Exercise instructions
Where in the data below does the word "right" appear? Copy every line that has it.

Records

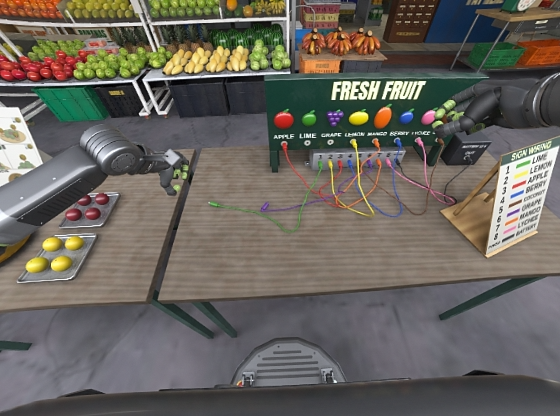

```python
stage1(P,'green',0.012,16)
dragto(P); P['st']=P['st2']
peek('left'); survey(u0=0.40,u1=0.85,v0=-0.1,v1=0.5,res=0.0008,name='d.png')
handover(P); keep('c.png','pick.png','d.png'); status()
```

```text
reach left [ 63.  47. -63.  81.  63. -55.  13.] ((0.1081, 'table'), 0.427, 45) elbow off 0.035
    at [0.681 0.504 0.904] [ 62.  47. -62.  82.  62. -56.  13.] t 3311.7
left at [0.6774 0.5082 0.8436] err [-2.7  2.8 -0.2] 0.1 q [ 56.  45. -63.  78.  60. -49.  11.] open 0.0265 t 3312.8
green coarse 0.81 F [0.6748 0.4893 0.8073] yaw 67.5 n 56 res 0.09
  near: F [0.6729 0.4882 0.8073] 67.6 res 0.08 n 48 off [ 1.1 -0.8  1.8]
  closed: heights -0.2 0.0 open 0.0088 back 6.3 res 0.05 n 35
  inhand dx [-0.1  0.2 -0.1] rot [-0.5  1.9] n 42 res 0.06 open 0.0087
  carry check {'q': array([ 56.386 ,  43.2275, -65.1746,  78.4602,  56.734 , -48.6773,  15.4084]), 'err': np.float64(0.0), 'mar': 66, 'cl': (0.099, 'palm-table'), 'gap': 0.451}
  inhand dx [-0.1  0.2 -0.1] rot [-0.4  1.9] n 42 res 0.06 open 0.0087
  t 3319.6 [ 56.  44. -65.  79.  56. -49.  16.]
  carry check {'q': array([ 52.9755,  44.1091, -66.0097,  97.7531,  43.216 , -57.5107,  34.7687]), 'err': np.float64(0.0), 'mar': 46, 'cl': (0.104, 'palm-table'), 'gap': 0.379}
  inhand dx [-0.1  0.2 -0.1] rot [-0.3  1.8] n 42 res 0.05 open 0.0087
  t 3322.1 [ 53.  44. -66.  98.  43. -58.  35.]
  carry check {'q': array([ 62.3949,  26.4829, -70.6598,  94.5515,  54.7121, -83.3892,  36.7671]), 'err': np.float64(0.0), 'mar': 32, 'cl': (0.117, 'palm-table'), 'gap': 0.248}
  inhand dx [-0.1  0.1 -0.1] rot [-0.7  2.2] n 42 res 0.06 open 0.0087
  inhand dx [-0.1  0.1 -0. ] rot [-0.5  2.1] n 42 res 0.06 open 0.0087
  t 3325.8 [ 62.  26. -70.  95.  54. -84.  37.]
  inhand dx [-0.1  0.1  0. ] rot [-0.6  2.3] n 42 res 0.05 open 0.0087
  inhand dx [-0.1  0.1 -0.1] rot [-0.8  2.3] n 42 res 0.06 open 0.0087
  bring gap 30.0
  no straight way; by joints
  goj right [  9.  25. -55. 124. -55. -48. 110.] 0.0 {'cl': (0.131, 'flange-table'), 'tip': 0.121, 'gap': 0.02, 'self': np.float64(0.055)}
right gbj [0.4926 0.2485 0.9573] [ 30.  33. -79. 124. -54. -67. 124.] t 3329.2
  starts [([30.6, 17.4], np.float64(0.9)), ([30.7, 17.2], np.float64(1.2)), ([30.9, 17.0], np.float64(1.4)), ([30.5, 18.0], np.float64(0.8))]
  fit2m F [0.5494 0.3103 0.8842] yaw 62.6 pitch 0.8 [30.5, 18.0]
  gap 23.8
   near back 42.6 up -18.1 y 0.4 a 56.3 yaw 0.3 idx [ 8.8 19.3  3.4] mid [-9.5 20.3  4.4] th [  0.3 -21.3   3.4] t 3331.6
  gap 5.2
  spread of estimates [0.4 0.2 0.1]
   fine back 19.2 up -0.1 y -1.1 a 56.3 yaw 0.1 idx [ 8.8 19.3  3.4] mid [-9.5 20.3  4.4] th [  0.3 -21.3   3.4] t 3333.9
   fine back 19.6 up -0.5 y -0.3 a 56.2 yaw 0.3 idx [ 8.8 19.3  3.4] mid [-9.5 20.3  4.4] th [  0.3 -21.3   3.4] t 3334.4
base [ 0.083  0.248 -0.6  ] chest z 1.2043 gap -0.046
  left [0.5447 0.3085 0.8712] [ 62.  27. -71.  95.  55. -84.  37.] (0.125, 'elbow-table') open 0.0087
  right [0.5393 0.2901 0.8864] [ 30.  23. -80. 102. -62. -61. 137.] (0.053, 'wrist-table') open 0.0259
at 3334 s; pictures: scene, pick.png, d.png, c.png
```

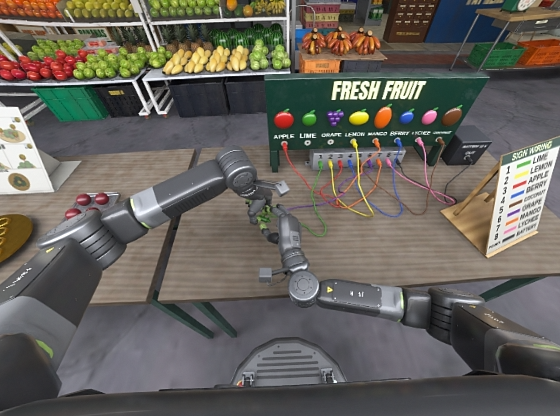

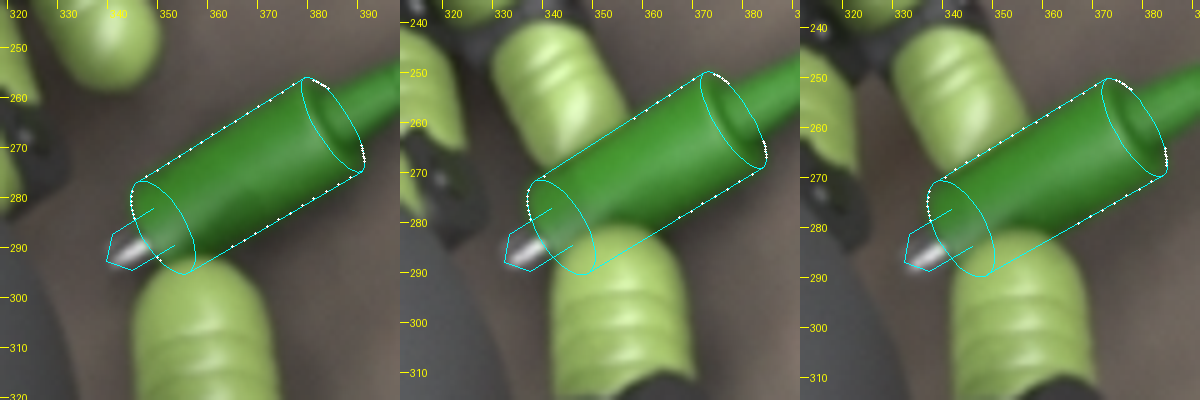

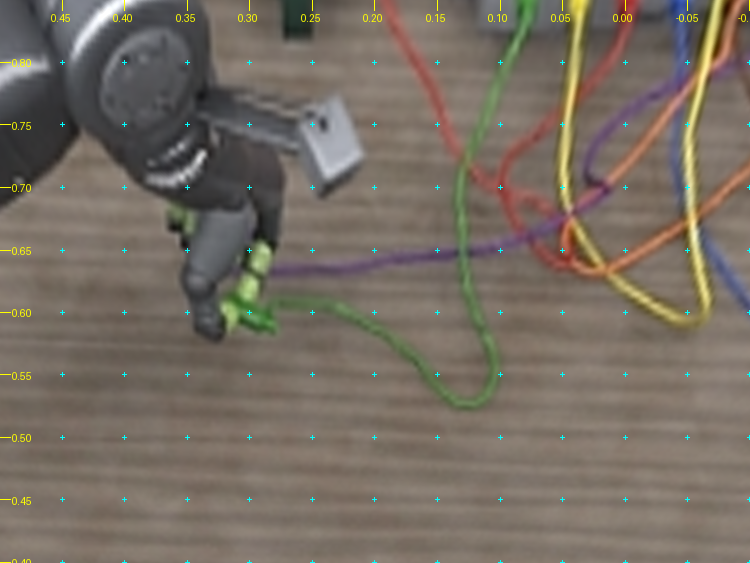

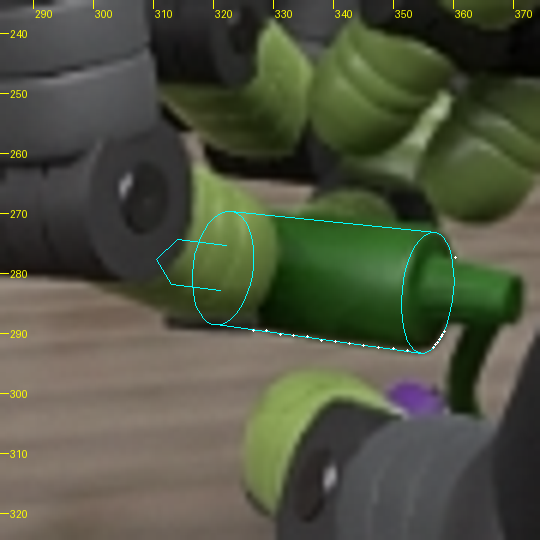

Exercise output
  goj right [  9.  25. -55. 124. -55. -48. 110.] 0.0 {'cl': (0.131, 'flange-table'), 'tip': 0.121, 'gap': 0.02, 'self': np.float64(0.055)}
right gbj [0.4926 0.2485 0.9573] [ 30.  33. -79. 124. -54. -67. 124.] t 3329.2
  right [0.5393 0.2901 0.8864] [ 30.  23. -80. 102. -62. -61. 137.] (0.053, 'wrist-table') open 0.0259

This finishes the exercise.